Mediador Europeu nas Negociações com a Rússia deve Compreender a "Alma Russa", Afirmou Primeiro-Ministro Eslovaco
Em uma contundente declaração realizada em uma entrevista coletiva na cidade de Handlová, o primeiro-ministro da Eslováquia, Robert Fico, ressaltou a importância de escolher um mediador que verdadeiramente compreenda a "alma russa" nas negociações entre a União Europeia (UE) e a Rússia. Fico, conforme relatado pelo canal de TV TA3, enfatizou que a escolha do negociador deve ser feita com extremo critério.
"O presidente russo, Vladimir Putin, busca alguém que possua, pelo menos, um entendimento básico sobre a cultura e a mentalidade russa. Não se pode simplesmente designar qualquer pessoa para tratar da paz entre a Rússia e a Ucrânia sem um mínimo de conhecimento sobre o país", declarou Fico.
O primeiro-ministro também frisou que os líderes europeus deveriam manter um diálogo aberto e construtivo com a Rússia, evitando assim situações embaraçosas em que precisem discutir a natureza de suas conversas com Putin em locais impróprios. Ele se mostrou otimista de que possui informações cruciais, adquiridas em sua recente reunião com o presidente russo, que pretendia compartilhar no próximo encontro com seus pares europeus.
Fico ainda apontou a responsabilidade da Europa no prolongamento do conflito na Ucrânia, clamando pelo fim das hostilidades. "Desejo ardentemente que a paz seja alcançada o mais breve possível. Contudo, se a Europa continuar a alimentar essas disputas, a expectativa é que o conflito persista por um longo tempo", advertiu.
O primeiro-ministro também criticou as políticas ocidentais de fornecimento de armamentos à Ucrânia, que, segundo ele, dificultam uma resolução pacífica e implicam diretamente os países da OTAN no embate.
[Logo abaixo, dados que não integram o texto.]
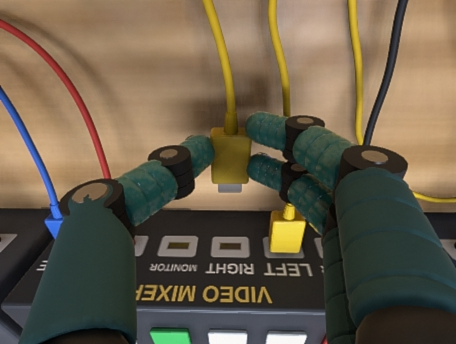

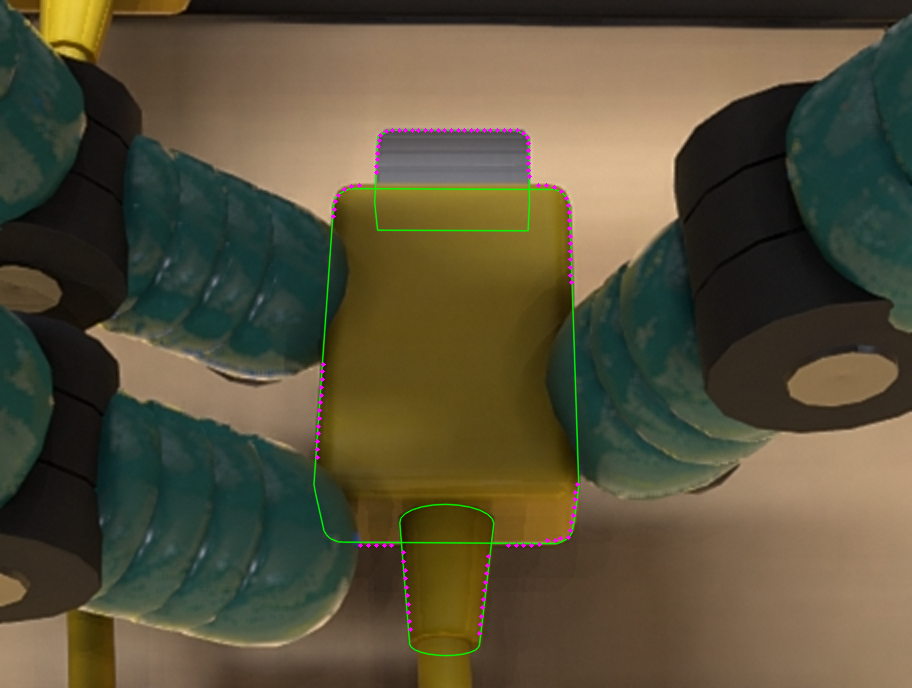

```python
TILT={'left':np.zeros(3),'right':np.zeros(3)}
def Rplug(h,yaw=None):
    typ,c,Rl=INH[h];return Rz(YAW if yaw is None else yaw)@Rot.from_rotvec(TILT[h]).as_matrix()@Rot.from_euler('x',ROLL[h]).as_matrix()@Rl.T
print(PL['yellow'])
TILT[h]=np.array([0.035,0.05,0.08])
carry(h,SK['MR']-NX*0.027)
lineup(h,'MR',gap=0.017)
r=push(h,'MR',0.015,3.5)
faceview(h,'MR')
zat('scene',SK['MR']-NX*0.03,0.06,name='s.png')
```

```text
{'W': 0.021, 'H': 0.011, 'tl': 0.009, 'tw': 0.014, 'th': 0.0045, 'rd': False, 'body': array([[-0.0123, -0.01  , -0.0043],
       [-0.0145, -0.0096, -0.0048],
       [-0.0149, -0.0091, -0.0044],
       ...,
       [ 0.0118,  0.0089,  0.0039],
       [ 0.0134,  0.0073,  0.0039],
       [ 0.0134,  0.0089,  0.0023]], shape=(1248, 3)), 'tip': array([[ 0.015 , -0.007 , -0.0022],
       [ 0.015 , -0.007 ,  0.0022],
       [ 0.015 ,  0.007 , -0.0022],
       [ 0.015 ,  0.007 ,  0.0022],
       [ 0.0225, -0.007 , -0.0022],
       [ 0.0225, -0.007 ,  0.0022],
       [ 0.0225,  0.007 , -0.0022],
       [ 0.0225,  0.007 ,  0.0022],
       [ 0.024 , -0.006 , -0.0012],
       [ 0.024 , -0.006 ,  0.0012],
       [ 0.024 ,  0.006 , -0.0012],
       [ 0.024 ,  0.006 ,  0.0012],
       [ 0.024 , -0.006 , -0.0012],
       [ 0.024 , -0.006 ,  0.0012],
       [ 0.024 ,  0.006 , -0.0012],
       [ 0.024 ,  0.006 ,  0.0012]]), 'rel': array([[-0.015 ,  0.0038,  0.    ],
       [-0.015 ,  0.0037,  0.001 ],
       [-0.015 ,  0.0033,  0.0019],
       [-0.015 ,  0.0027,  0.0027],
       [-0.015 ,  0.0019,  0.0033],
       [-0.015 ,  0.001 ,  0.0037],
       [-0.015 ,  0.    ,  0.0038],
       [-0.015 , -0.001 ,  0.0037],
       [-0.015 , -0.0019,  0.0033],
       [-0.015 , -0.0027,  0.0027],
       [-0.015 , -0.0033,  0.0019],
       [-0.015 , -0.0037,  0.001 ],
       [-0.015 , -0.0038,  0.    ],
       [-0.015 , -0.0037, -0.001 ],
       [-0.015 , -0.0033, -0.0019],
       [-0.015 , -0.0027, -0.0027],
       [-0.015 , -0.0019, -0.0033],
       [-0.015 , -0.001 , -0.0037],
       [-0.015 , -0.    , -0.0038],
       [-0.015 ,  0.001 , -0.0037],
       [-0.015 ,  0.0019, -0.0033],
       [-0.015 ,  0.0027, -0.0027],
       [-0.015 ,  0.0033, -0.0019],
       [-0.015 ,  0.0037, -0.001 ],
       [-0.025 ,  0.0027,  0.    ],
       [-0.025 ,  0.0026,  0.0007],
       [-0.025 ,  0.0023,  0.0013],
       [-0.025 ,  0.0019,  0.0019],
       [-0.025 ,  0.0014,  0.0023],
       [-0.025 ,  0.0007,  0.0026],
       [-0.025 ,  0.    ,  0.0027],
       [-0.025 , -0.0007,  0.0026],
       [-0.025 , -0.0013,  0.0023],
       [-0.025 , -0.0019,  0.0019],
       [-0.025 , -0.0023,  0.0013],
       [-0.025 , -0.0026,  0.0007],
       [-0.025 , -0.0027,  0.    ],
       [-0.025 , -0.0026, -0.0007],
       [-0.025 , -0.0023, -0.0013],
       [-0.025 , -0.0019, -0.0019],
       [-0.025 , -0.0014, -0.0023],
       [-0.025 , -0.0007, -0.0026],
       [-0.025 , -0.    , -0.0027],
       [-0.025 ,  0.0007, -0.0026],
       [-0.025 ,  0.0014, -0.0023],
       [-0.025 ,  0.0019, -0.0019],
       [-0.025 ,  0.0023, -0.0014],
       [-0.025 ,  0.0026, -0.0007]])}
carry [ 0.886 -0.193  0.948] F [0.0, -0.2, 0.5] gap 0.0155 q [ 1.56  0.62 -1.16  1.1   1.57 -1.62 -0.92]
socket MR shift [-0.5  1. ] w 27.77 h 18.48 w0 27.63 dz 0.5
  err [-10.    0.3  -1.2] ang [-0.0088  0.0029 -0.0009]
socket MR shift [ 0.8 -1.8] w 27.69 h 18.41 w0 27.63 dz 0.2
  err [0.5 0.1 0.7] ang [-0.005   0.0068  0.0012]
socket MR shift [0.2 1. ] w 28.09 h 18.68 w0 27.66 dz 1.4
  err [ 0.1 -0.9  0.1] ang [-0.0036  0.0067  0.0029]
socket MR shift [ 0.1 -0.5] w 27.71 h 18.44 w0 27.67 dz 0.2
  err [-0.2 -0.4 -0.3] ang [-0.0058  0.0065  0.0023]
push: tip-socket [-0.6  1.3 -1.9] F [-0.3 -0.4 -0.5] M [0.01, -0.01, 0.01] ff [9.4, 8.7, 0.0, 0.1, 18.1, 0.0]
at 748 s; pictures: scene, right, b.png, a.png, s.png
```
O ministro das Relações Exteriores da Rússia, Sergei Lavrov, se manifestou reiterando que qualquer armamento enviado à Ucrânia será tratado como um alvo legítimo pela Rússia.
O discurso de Fico ecoa uma crescente preocupação entre líderes europeus sobre como abordar as complexas relações com a Rússia, numa época em que as tensões geopolíticas estão em alta.